November 2020 /// Vol 241 No. 11


Understanding collapse resistance of casing strings with different cementing configurations

The limited knowledge of impact of salt-induced loads on structural integrity often leads to overly conservative well design. To gain insight into these phenomena, engineers conducted a series of full-scale tests to fully understand collapse resistance.

Raffaello Zambetti, Simone Malesani, Paolo Novelli, Tenaris; Luca Paolo Bianchini, Fabio Parrozza, Valentina Gibilterra, Loredana Orlando, Ivan Codognotto, Eni

Salt creeping movements create three loading mechanisms that may result in a production casing failure: 1) uniform loading; 2) non-uniform loading; and 3) shear loading. When dealing with salt formations in the oil and gas industry, the most common practice is to choose between two casing strings (pipe-in-pipe) or an individual high-collapse casing column.

To understand the differences between the two casing columns, an experiment was initiated that consisted of two different laboratory test set-ups. The first set was a collapse test performed in a high-pressure vessel under hydrostatic conditions, to reproduce uniform loading. The second test set, which was one of the first experiments of its kind, reproduced punctual non-uniform and shear loading. It was conducted with a mechanical press, equipped with an ad-hoc designed indenting tool that simulated the effect of hard formation inclusions in salt layers, acting on the casing’s external surface.
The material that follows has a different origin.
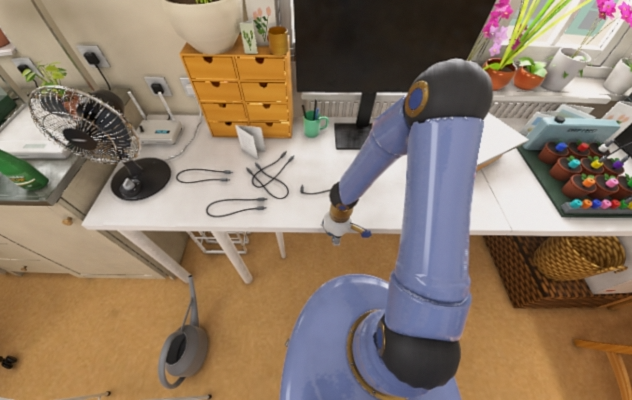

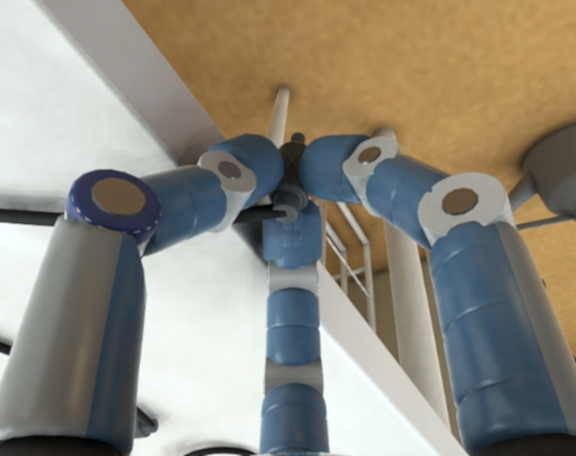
To simulate real stress conditions, like the ones found in the well, tests were performed on three different pipe-in-pipe configurations: 1) centered annulus and perfectly cemented; 2) 10% stand-off and perfectly cemented; and 3) centered annulus with contaminated cement. These full-scale tests were intended to improve the understanding of collapse resistance and will inform the design of pipe-in-pipe, cemented casing strings going forward.


Salt formations are a typical trap for hydrocarbons. The interest in these types of traps has grown over the last several years, with operators facing new technical challenges to drill through salt formations, and to manage the associated loads. Perturbations in salt formation during drilling operations lead to time-dependent rock deformations. This phenomenon is known as creeping. The chemical composition of salt and the stresses acting around the formation generate different salt creeping behaviors. In fact, the rate at which salt creeps may vary, depending on salt composition, water content, presence of impurities (such as interbedded clay), temperature, depth and differential stresses.
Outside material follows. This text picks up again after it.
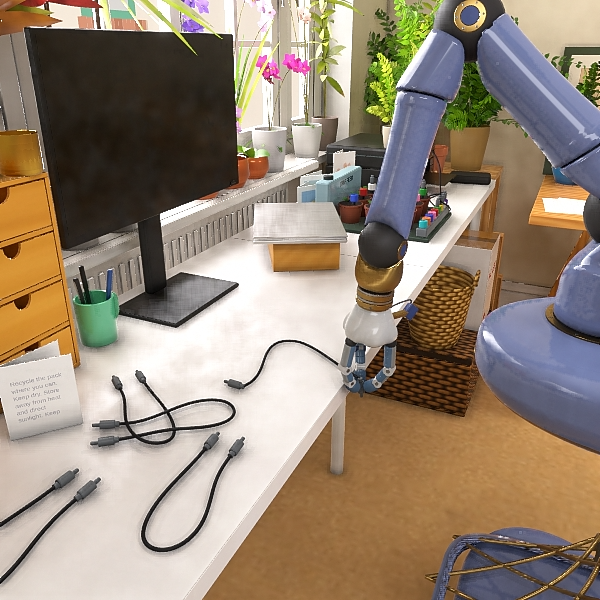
Fig. 1. The three specimen configurations.
Fig. 1. The three specimen configurations.

Three different load modes need to be considered for casing design in creeping formations: 1) uniform loads; 2) punctual loads; and 3) shearing loads. Salt creates a uniform load on the external surface of the casing, similar to hydrostatic pressure generated by a fluid with the same density of the equivalent overburden gradient. This is the most common approach for casing design purposes.

Due to actual non-uniform distribution of cement sheath and bad centralization of the pipe inside the borehole, some punctual loads are generated at discrete locations on the casing external diameter. Another cause of punctual stresses is hard formation inclusions present inside salt domes.
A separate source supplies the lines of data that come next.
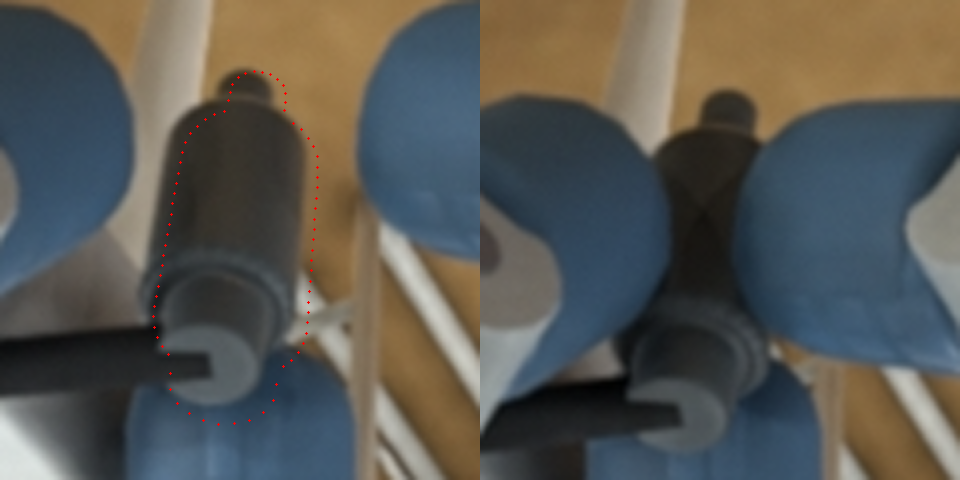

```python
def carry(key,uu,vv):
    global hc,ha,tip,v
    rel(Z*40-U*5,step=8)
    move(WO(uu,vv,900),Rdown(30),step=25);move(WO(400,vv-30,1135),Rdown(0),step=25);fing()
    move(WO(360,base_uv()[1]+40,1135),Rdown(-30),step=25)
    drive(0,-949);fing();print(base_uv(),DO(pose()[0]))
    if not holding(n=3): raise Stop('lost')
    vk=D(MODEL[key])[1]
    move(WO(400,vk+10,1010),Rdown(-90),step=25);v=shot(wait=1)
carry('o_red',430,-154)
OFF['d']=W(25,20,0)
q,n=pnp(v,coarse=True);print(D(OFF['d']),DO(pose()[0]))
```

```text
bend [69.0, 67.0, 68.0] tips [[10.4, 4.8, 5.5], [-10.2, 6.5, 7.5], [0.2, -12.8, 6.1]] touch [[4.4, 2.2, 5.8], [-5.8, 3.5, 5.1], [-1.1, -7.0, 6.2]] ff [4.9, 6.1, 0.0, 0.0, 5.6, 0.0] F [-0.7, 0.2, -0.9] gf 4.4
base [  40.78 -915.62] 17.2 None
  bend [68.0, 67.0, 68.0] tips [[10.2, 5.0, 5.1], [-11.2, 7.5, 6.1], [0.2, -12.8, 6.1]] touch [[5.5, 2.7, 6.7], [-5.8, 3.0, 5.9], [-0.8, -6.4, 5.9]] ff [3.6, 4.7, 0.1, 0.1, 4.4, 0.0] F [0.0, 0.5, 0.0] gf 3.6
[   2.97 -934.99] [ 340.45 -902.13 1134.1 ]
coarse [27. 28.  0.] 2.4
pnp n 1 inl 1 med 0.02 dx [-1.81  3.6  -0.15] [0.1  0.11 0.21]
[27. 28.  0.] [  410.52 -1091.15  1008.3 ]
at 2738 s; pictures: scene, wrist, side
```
The curvature of the wellbore and the lateral movement of the salt could potentially lead to casing bending. This bending could generate casing failure or string ovalization, with the consequent loss of well access. This condition especially occurs at the salt formation interfaces. The determination of this type of loads is extremely difficult to calculate and foresee, but its impact should not be underestimated.

The two main approaches to overcome well collapse issues in the oil and gas industry have been the use of concentric cemented casing strings (pipe-in-pipe, PIP) or casing with proprietary high-collapse grade. The study described in this article focused on the first option and evaluated the combined effect of casing and cement in terms of collapse resistance.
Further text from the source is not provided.